Le bilan de l’ancien directeur du Fiva était calamiteux. Le nombre de dossiers avait augmenté. Les moyens n’avaient pas suivi. Il n’avait pas réagi… Les représentants de l’Andeva et de la Fnath au conseil d’administration du Fiva avaient dû refuser de voter le budget pour obtenir des moyens accrus.

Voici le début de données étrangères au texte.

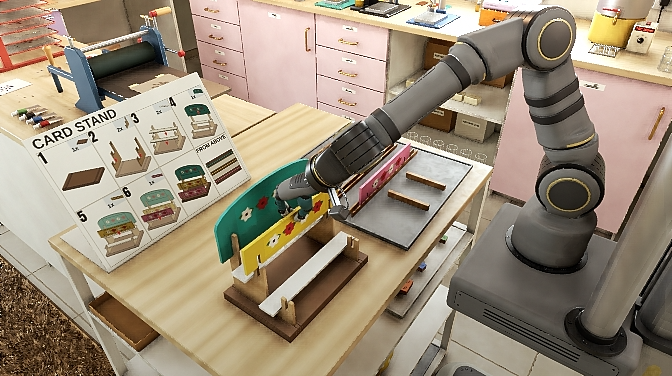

Après son départ, la nouvelle direction a affirmé sa volonté de prendre des mesures pour redresser la situation : création d’une cellule spéciale pour traiter rapidement les dossiers de plaques pleurales, mise en place d’une liaison rapide entre les associations (ou les avocats) et les juristes du Fiva, dématérialisation des dossiers…

Le temps a passé. Force est de constater que les résultats ne sont pas à la hauteur des promesses Si les délais d’indemnisation des plaques pleurales se sont améliorés, on voit régulièrement d’insupportables retards dans le traitement des dossiers de maladies graves ou d’ayants droit de victimes décédées.

« Au lieu de multiplier les procès contre les victimes, la direction du Fiva ferait mieux de consacrer son énergie à redresser la barre »

Quand on fait le point avec les associations de l’Andeva et les cabinets d’avocats de l’Andeva, tous signalent des retards et des problèmes dans la gestion des dossiers par le Fiva.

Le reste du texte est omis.